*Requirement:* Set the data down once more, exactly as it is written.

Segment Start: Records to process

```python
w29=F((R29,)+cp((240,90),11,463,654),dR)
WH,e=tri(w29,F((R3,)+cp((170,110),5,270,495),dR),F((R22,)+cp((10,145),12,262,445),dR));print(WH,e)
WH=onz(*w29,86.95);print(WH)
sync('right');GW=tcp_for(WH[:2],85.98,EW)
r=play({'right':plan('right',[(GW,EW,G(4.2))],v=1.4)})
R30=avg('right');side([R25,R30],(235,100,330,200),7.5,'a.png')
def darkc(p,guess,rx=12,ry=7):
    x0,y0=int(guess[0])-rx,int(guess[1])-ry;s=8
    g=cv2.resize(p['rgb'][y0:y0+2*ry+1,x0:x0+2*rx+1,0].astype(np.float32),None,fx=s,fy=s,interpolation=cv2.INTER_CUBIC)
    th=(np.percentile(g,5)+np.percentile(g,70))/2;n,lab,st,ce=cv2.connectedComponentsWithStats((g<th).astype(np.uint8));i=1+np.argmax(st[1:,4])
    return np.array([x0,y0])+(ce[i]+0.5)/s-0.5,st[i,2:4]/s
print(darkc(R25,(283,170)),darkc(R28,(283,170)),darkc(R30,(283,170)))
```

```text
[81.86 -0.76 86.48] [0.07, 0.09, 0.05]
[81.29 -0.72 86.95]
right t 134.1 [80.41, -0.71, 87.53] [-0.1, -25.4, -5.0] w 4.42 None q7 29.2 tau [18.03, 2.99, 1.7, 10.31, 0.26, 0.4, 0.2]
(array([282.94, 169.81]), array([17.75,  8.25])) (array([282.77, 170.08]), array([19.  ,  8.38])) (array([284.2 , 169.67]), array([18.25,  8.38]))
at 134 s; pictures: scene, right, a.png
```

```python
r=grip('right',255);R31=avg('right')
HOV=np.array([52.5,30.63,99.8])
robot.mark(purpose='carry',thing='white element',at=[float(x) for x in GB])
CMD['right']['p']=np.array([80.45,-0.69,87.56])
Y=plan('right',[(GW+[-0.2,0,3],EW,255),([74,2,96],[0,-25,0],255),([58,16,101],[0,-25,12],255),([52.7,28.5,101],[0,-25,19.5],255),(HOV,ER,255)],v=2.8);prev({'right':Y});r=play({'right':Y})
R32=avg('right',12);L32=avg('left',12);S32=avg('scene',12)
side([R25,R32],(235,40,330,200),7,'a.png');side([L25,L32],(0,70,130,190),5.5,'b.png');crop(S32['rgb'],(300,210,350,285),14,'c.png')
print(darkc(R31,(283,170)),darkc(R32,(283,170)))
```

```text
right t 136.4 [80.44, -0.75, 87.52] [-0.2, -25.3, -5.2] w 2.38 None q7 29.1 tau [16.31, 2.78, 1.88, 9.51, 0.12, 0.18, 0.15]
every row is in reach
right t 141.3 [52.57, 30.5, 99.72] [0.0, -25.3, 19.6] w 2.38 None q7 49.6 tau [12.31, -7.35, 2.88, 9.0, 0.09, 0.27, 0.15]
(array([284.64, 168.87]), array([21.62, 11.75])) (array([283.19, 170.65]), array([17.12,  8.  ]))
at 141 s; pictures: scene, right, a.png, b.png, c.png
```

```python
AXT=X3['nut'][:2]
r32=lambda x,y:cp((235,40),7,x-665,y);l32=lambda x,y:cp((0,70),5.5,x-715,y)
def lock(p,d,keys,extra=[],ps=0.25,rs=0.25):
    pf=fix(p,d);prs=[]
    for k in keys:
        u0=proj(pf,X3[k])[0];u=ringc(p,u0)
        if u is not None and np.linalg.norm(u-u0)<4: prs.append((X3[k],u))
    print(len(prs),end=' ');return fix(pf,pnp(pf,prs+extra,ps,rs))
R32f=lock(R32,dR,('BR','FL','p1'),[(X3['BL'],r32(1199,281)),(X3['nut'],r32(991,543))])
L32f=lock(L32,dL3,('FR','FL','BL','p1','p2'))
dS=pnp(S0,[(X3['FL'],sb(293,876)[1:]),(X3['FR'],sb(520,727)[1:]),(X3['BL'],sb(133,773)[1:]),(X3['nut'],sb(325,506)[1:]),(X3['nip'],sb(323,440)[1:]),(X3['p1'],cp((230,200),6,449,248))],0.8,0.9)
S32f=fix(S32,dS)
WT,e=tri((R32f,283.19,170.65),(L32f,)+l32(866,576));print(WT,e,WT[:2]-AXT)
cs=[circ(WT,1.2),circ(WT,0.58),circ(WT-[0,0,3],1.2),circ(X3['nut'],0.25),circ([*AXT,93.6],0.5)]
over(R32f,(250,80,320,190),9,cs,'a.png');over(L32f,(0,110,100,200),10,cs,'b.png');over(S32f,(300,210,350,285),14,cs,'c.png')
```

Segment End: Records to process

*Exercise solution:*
```python
w29=F((R29,)+cp((240,90),11,463,654),dR)
WH,e=tri(w29,F((R3,)+cp((170,110),5,270,495),dR),F((R22,)+cp((10,145),12,262,445),dR));print(WH,e)
WH=onz(*w29,86.95);print(WH)
sync('right');GW=tcp_for(WH[:2],85.98,EW)
r=play({'right':plan('right',[(GW,EW,G(4.2))],v=1.4)})
R30=avg('right');side([R25,R30],(235,100,330,200),7.5,'a.png')
def darkc(p,guess,rx=12,ry=7):
    x0,y0=int(guess[0])-rx,int(guess[1])-ry;s=8
    g=cv2.resize(p['rgb'][y0:y0+2*ry+1,x0:x0+2*rx+1,0].astype(np.float32),None,fx=s,fy=s,interpolation=cv2.INTER_CUBIC)
    th=(np.percentile(g,5)+np.percentile(g,70))/2;n,lab,st,ce=cv2.connectedComponentsWithStats((g<th).astype(np.uint8));i=1+np.argmax(st[1:,4])
    return np.array([x0,y0])+(ce[i]+0.5)/s-0.5,st[i,2:4]/s
print(darkc(R25,(283,170)),darkc(R28,(283,170)),darkc(R30,(283,170)))
```

```text
[81.86 -0.76 86.48] [0.07, 0.09, 0.05]
[81.29 -0.72 86.95]
right t 134.1 [80.41, -0.71, 87.53] [-0.1, -25.4, -5.0] w 4.42 None q7 29.2 tau [18.03, 2.99, 1.7, 10.31, 0.26, 0.4, 0.2]
(array([282.94, 169.81]), array([17.75,  8.25])) (array([282.77, 170.08]), array([19.  ,  8.38])) (array([284.2 , 169.67]), array([18.25,  8.38]))
at 134 s; pictures: scene, right, a.png
```

```python
r=grip('right',255);R31=avg('right')
HOV=np.array([52.5,30.63,99.8])
robot.mark(purpose='carry',thing='white element',at=[float(x) for x in GB])
CMD['right']['p']=np.array([80.45,-0.69,87.56])
Y=plan('right',[(GW+[-0.2,0,3],EW,255),([74,2,96],[0,-25,0],255),([58,16,101],[0,-25,12],255),([52.7,28.5,101],[0,-25,19.5],255),(HOV,ER,255)],v=2.8);prev({'right':Y});r=play({'right':Y})
R32=avg('right',12);L32=avg('left',12);S32=avg('scene',12)
side([R25,R32],(235,40,330,200),7,'a.png');side([L25,L32],(0,70,130,190),5.5,'b.png');crop(S32['rgb'],(300,210,350,285),14,'c.png')
print(darkc(R31,(283,170)),darkc(R32,(283,170)))
```

```text
right t 136.4 [80.44, -0.75, 87.52] [-0.2, -25.3, -5.2] w 2.38 None q7 29.1 tau [16.31, 2.78, 1.88, 9.51, 0.12, 0.18, 0.15]
every row is in reach
right t 141.3 [52.57, 30.5, 99.72] [0.0, -25.3, 19.6] w 2.38 None q7 49.6 tau [12.31, -7.35, 2.88, 9.0, 0.09, 0.27, 0.15]
(array([284.64, 168.87]), array([21.62, 11.75])) (array([283.19, 170.65]), array([17.12,  8.  ]))
at 141 s; pictures: scene, right, a.png, b.png, c.png
```

```python
AXT=X3['nut'][:2]
r32=lambda x,y:cp((235,40),7,x-665,y);l32=lambda x,y:cp((0,70),5.5,x-715,y)
def lock(p,d,keys,extra=[],ps=0.25,rs=0.25):
    pf=fix(p,d);prs=[]
    for k in keys:
        u0=proj(pf,X3[k])[0];u=ringc(p,u0)
        if u is not None and np.linalg.norm(u-u0)<4: prs.append((X3[k],u))
    print(len(prs),end=' ');return fix(pf,pnp(pf,prs+extra,ps,rs))
R32f=lock(R32,dR,('BR','FL','p1'),[(X3['BL'],r32(1199,281)),(X3['nut'],r32(991,543))])
L32f=lock(L32,dL3,('FR','FL','BL','p1','p2'))
dS=pnp(S0,[(X3['FL'],sb(293,876)[1:]),(X3['FR'],sb(520,727)[1:]),(X3['BL'],sb(133,773)[1:]),(X3['nut'],sb(325,506)[1:]),(X3['nip'],sb(323,440)[1:]),(X3['p1'],cp((230,200),6,449,248))],0.8,0.9)
S32f=fix(S32,dS)
WT,e=tri((R32f,283.19,170.65),(L32f,)+l32(866,576));print(WT,e,WT[:2]-AXT)
cs=[circ(WT,1.2),circ(WT,0.58),circ(WT-[0,0,3],1.2),circ(X3['nut'],0.25),circ([*AXT,93.6],0.5)]
over(R32f,(250,80,320,190),9,cs,'a.png');over(L32f,(0,110,100,200),10,cs,'b.png');over(S32f,(300,210,350,285),14,cs,'c.png')
```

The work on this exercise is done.